A further 20-cent cut in Fonterra's milk price forecast has been described as a ''difficult pill for farmers to swallow'', stripping about $370 million from farm incomes this season.
While the reduction was not unexpected, the timing came as a surprise as the next milk price update was not due until this month.
The reduction from $4.70 to $4.50 amounted to a forecast cash payout of $4.70-$4.80 for the 2014-15 season when combined with the estimated dividend range of 20c-30c per share.
Fonterra cited recent large dairy price falls and continued oversupply in dairy markets for its decision.
While it had confidence in the long-term fundamentals of international dairy demand, the market had not yet rebalanced.
GlobalDairyTrade (GDT) auction prices for products that informed its farm-gate milk price had fallen 23% since February, chairman John Wilson said.
The reduction would affect cash flows for farmers, who needed to continue exercising caution with on-farm budgets, he said.
''Our farmers are already managing very tight cash flows.
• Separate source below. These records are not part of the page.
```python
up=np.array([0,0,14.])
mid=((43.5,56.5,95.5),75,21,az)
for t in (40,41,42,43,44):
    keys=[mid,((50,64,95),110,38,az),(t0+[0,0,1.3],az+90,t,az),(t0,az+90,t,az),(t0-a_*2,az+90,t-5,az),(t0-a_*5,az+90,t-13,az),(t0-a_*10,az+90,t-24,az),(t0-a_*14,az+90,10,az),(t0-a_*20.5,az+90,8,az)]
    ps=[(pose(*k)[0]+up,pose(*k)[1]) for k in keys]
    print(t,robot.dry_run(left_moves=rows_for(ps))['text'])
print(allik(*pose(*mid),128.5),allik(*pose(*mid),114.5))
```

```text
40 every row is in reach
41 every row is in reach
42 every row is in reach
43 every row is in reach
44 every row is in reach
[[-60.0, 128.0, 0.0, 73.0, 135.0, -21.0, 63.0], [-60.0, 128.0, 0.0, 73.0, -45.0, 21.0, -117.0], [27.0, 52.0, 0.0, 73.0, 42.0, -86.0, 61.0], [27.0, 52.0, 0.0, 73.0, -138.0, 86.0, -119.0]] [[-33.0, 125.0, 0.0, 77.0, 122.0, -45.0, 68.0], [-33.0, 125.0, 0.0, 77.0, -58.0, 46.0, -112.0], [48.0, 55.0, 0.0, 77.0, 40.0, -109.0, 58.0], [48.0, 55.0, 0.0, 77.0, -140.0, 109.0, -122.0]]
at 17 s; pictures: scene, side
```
Although this reduction is not the news that anyone wants, it is important we keep our farmers updated, given the significant market uncertainty,'' Mr Wilson said.
Fonterra was also lowering the advance rate of scheduled monthly payments to farmers, given the reduced forecast.
Chief financial officer Lukas Paravicini said the co-operative was ''very bullish'' about the longer-term outlook for dairy prices.
''Clearly, the fundamentals are very positive in terms of long-term protein needs and supply, and not just for China but also India, Africa, Southeast Asia.''
While he expected an improvement, Mr Paravicini acknowledged farmers would face continuing difficulty in the short term.
Fonterra Shareholders Council chairman Ian Brown said that while recent GDT results had signalled the possibility of a further drop in the forecast, it was ''still a difficult pill for farmers to swallow''.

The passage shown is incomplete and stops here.